HopeDroneWhen this one came in for review I noticed that the label had not exactly given us much lead time before release date so decided to download it quickly and make it a priority. I had never heard of the Australian band and that’s no surprise as they only have a single and EP a couple of years prior to this debut album. I thought going sight unheard as such would be an interesting way to proceed and it could be my soundtrack over the next few days. That’s where things could have gone so wrong as on first listen I discovered that this seven tracker weighs in at a whopping 77 minutes, the first track alone taking up 20 of them. That’s an awful lot of drone but on playing I luckily realised that there isn’t much of that in this, then again there’s not a lot of hope either!

‘Unending Grey’ that monstrous opener does not screw about in the slightest and after a slight droning intro it literally hammers and batters away like a storm has hit and is going to crush everything in its path. The band adopt a post blackened fervour with humongous swaggering, layered up passages of brutality that surge ever forward, pretty much knocking you off your feet. Vocals are in the background a bit but are snappy disgruntled and pissed off with it accompanying the windswept tumult of the music well. There’s a feel that is certainly reminiscent of the Cascadian bands such as Wolves In The Throne Room although this strikes as much more dramatic than they can be on album as well as earlier Altar Of Plagues. Just as you are getting acclimatised to the storming drive things drop out and the track goes into a long, lush, cinematic instrumental soundscape. It is here that the Hope I mentioned is abandoned, this is bleak and incredibly atmospheric stuff and it reeks to my imagination of struggling survivors in a post-apocalyptic landscape.  I am reminded of those tones of hopelessness from 28 Days Later and this has the sound of the likes of Godspeed You Black Emperor, along with a gentler Neurosis drift about it and it’s a long road to tread proffering little in the way of redemption at its end.  Naturally as expected the violent barrage was bound to eventually hone in again before conclusion but this section is both captivating and enthralling. The danger with a track and indeed an album of such magnitude is of it becoming stale and boring but Cloak Of Ash manages to completely engage from beginning to end (and I should mention this is my second listen to it today).

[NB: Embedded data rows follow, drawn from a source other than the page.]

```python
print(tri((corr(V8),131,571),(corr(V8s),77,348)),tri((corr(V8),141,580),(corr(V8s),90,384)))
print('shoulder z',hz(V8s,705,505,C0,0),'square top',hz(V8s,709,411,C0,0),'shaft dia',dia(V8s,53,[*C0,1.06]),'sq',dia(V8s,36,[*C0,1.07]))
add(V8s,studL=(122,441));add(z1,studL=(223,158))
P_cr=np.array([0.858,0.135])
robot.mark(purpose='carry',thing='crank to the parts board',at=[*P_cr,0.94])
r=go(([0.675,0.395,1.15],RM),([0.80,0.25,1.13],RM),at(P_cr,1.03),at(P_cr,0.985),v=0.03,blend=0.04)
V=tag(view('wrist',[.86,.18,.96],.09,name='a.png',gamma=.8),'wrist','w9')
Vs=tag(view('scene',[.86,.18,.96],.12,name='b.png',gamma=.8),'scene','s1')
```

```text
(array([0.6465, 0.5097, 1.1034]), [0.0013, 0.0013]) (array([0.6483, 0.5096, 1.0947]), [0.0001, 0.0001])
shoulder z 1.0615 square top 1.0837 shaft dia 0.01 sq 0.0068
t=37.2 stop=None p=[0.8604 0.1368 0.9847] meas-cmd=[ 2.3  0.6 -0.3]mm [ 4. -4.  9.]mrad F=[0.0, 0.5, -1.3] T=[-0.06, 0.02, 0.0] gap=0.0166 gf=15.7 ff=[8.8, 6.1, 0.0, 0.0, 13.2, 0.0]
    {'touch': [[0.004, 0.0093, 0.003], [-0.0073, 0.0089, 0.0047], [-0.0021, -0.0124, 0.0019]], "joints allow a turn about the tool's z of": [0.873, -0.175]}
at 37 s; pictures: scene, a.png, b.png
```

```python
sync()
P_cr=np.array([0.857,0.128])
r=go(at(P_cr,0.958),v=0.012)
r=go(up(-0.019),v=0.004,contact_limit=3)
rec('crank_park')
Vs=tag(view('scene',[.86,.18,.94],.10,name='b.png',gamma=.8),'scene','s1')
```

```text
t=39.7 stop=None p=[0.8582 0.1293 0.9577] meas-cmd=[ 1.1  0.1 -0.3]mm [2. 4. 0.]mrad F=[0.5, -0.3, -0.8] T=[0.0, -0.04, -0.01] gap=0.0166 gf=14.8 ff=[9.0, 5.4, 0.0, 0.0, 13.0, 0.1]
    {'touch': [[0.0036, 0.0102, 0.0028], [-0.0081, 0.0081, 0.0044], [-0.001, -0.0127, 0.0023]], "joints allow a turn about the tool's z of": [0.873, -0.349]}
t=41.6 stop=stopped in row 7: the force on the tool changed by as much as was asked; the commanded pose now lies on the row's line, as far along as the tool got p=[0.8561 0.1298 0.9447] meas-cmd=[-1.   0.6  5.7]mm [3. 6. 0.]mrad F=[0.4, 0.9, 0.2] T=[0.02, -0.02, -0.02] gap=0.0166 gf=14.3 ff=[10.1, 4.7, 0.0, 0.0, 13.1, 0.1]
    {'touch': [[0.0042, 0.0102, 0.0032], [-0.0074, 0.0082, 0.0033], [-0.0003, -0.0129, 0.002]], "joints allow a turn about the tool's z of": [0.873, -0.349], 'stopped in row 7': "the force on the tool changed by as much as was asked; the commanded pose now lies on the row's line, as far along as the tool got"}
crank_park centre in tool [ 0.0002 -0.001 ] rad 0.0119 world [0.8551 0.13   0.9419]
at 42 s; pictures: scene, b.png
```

Halving the running time on the rest of the tracks does not make this volcano any less volatile and it carries on spitting out its lava with fiery precision on tracks such as the poetically entitled ‘Riverbeds Hewn in Marrow.’ Fast tremolo riffing, barking vocals and thundering drums have the seething water boiling over and stewing in its own juices, the melodic thrust of the number powering away and really embedding itself in your head before the cataclysm again breaks allowing some breathing space amidst the more expansive instrumental passage. And so the two different facets within the sound continue merging in precise duality although sounding at different ends of the spectrum. This is no review to paw over each individual song although they have different nuances the overall effect is similar as a combined whole. This is very much an album you are going to immediately love or be completely indifferent of depending no doubt on what you are prepared to give it in return. Surprisingly considering things I did find it a very immediate listen and not an album that really needed stacks and stacks of plays to get to the root of. Just as well really but this was something I was not expecting.

One part of the album that I found particularly effective is penultimate instrumental number ‘The Waves Forever Shatter Upon Our Shores.’ It’s a really intense ride of a track with everything building into a fast and frenzied climatic mass. It strikes as being perfect for the conclusion of the album but no the band keep on playing with a final slice of negativity really dragging everything down to the depths and seemingly playing with the listener who may well have thought they had finally escaped their grasp.